My drug books says: After multiple oral doses, the drug\'s volume of distribution is approximately 1.6 l/kg and clearance was 94 ml/kg/hr. Urinary concentrations of clenbuterol are approximately 100X those found in the plasma and can persist at quantifiable levels for 288 hours in urine after the last oral dose
So obviously not a drug you can overuse too close to race time and get away with it.
I\'m wondering why you are picking clenbuterol as your drug of suspicion? If I see sudden big figures, I wouldn\'t think of this at all.
Sight-- I\'ve gone through this a few times already. A couple of years ago the clean trainers in California kept telling the powers-that-be that certain trainers were giving horses Clenbuterol on raceday, and that urine testing was not showing it. The ex-girlfriend of one trainer (a trainer herself) got up at a CHRB meeting and said outright that he was giving it on raceday. The testers kept saying, if it\'s there we\'ll find it in the urine. The trainers kept saying, it\'s there and you are not finding it.
So finally California switched from urine testing to blood testing almost 2 years ago. You know what? Other than one guy (who is driving Rick Arthur nuts) the place has been shut down (Rick had me run sheets on 10 trainers for 3 months). No more move-ups except one guy. Coincidence? If it is, it\'s one hell of one.

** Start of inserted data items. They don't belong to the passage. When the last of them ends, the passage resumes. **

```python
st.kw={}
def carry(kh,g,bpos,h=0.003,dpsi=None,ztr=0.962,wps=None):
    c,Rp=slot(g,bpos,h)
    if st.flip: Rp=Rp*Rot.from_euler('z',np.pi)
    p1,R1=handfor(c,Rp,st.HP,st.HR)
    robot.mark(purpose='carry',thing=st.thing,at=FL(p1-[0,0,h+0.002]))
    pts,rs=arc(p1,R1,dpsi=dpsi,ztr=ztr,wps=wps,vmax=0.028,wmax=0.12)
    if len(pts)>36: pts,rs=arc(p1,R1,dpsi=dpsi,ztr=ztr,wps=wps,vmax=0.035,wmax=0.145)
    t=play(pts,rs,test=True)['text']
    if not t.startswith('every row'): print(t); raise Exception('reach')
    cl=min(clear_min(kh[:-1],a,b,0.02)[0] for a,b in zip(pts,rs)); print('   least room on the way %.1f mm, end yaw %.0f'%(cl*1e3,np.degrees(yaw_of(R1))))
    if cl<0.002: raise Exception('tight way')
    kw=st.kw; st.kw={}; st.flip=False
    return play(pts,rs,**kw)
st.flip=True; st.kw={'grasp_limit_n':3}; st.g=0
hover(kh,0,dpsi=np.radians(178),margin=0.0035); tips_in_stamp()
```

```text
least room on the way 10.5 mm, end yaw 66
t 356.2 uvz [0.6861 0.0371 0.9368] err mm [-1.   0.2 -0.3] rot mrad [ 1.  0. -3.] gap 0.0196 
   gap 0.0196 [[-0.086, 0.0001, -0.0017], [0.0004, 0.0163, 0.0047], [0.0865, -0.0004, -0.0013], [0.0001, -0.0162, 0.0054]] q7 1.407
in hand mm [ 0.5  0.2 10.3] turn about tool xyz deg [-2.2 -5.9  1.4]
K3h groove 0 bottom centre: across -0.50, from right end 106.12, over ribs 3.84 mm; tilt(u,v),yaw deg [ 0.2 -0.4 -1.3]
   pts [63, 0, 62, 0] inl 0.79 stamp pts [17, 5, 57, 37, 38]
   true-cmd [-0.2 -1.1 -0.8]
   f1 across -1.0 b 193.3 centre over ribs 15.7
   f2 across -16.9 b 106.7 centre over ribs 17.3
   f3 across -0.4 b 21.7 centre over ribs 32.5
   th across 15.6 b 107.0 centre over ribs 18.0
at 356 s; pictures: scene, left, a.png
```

Again-- almost all places that actually are testing at all (some are not) do urine testing, some claim that if they find a trace they then blood test. But a) most of the 18 labs don\'t have the equipment to do the blood test, b) it\'s expensive to do blood tests, and c) the lesson of California is that urine tests don\'t show it, so unless you blood test from the start it won\'t show up.
I\'m not going to argue with you about the medical effects of the drug. I\'m just going to say that a lot of trainers in California are on the record that it moves horses up. When I did the research for \"Are Racehorses Getting Faster\", two different sources said one of the ceilings on \"speed\" (meaning final time) is ability to get and process oxygen, which seems obvious. All thoroughbreds decelerate because of fatigue, even closers. More air = faster time. Work out what a 1% improvement in final time equals in lengths, and you will see what a big deal it is.

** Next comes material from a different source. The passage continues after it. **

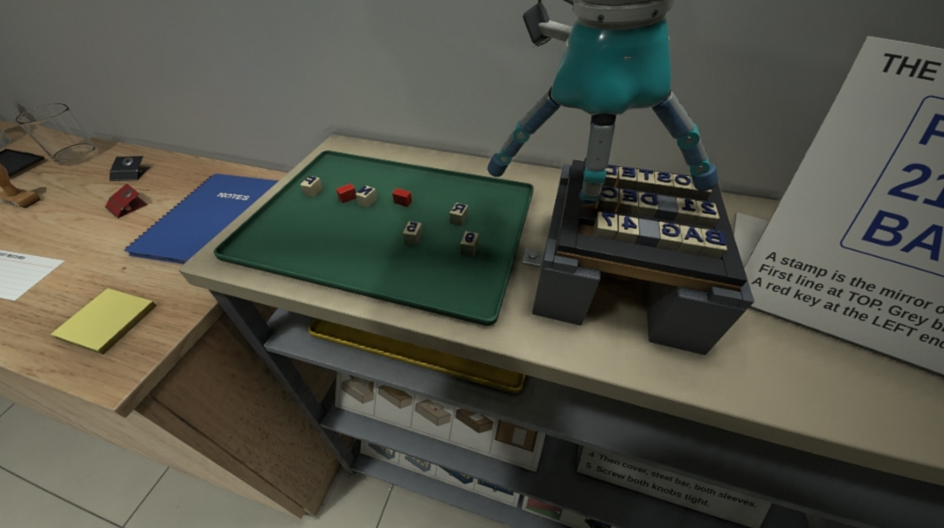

So are you saying West Virginia does urine testing?
Sight I might say at best.
Researcher had two Neg 3\'s and a Neg 1 all were in West Virginia. His other big number was a Neg 1 going a mile and 3/8ths on the AQE inner tube. I discounted all of those figs, at my own peril, and then he became ordinary.
Look Fabulous Strike shipped in there a couple of years ago and may have set the Track Record at 6 furlongs so nothing is foolproof.

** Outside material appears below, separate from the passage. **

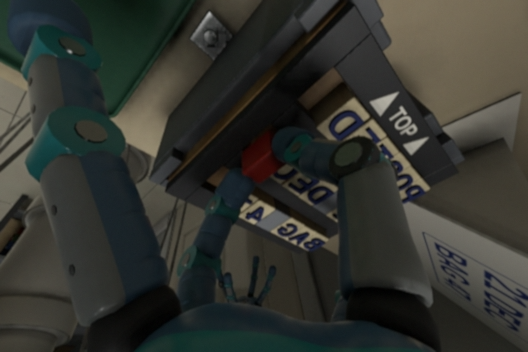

But there were two horse for course types in row that teamed up for a $61 double. And a Foster winner who had run second in the Preakness and won the Jim Dandy. Last time I checked those were not run at West Virginia types tracks.
As a dedicated speed figure user this is where we can all run into problems if we blindly accepted \"what happens there also happens here\".
Particularly when there are potentially drugs involved.